What are the implications of New Materialism for discourse analysis?

New Materialism encourages discourse analysts to consider the material aspects of discursive practices, recognizing how physical contexts, bodies, and objects contribute to and are shaped by discourse. This approach broadens the scope of discourse analysis to include the influence of tangible material conditions.

How does New Materialism address the agency of matter?

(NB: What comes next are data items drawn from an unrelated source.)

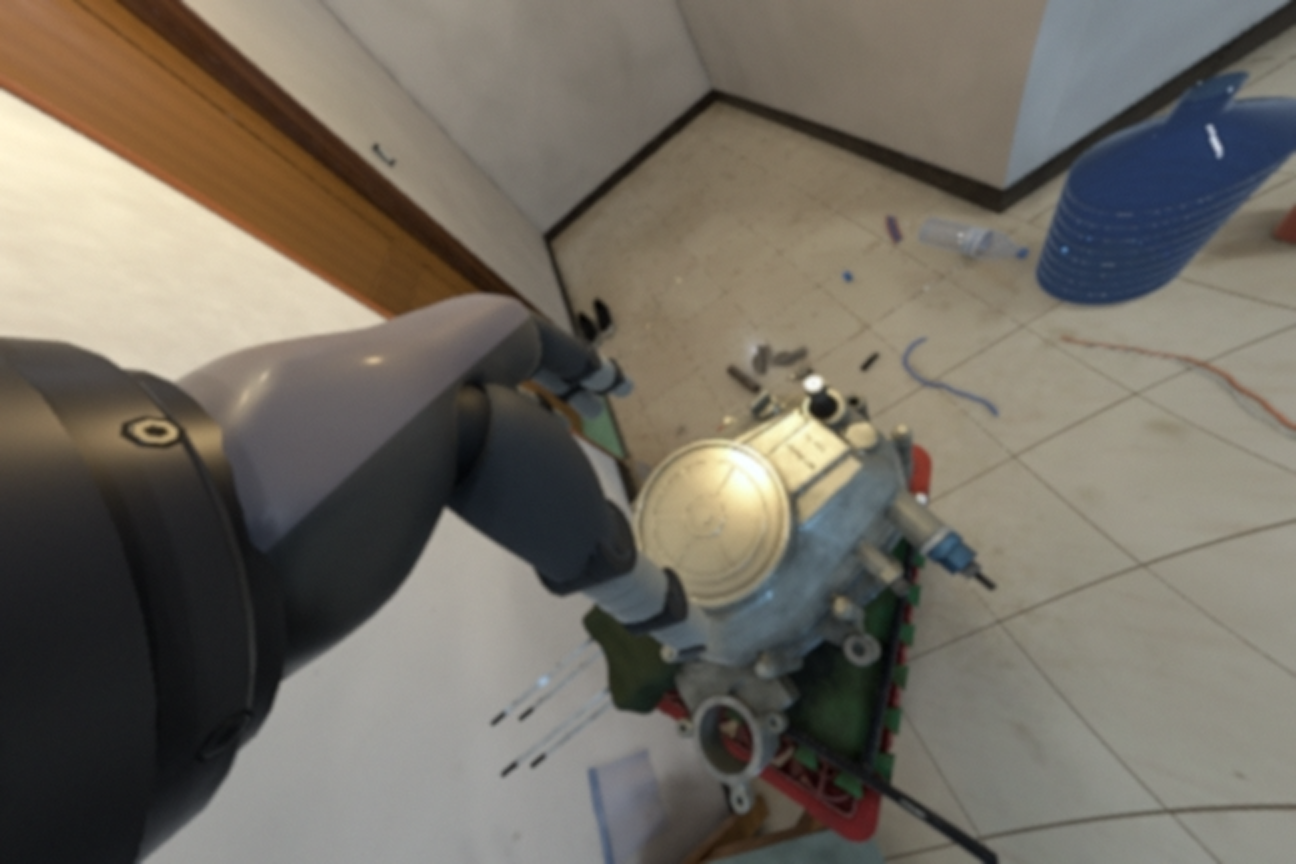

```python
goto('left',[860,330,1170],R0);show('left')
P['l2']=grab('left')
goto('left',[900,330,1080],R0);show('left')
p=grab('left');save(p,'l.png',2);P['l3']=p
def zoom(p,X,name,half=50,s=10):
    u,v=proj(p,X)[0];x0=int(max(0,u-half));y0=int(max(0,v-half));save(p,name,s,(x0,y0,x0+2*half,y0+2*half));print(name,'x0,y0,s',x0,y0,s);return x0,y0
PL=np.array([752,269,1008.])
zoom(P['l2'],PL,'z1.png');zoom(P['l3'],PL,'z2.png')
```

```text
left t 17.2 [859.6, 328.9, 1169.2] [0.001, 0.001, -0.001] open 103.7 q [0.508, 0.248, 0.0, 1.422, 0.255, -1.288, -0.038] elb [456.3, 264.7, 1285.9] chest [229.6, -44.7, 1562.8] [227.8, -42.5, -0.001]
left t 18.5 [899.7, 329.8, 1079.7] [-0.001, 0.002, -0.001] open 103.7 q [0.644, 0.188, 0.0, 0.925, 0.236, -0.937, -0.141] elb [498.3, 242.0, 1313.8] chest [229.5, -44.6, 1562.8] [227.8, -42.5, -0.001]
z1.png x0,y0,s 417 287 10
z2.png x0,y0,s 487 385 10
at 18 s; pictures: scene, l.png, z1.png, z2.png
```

New Materialism posits that matter has agency, meaning that it participates in and influences social phenomena. This view extends the concept of agency beyond humans to include non-human and inanimate objects, acknowledging their role in shaping cultural and social dynamics.

What is meant by “material-discursive entanglement”?

Material-discursive entanglement refers to the idea that material conditions and discursive practices are intricately linked and cannot be understood in isolation. This concept is central to New Materialism and highlights how material and discursive elements influence and determine each other.

How does New Materialism influence research methodologies in the humanities and social sciences?

New Materialism influences research methodologies by encouraging scholars to incorporate material conditions into their analyses. This includes examining how physical environments, technological artifacts, and bodily experiences affect and are affected by discursive processes.

Can New Materialism be considered a response to post-structuralism?

Yes, New Materialism can be seen as a response to post-structuralism, particularly in its emphasis on the material aspects of discourse. While post-structuralism focused on language and power, New Materialism brings the material back into the conversation, addressing what some critics see as the neglect of the physical in post-structuralist thought.

What challenges does New Materialism face in its application?

One of the main challenges for New Materialism is integrating its theoretical insights into practical research frameworks without reducing complex interactions to simplistic explanations. Additionally, balancing the emphasis on materiality with the critical insights of discursive analysis without privileging one over the other remains a critical task for scholars adopting this perspective.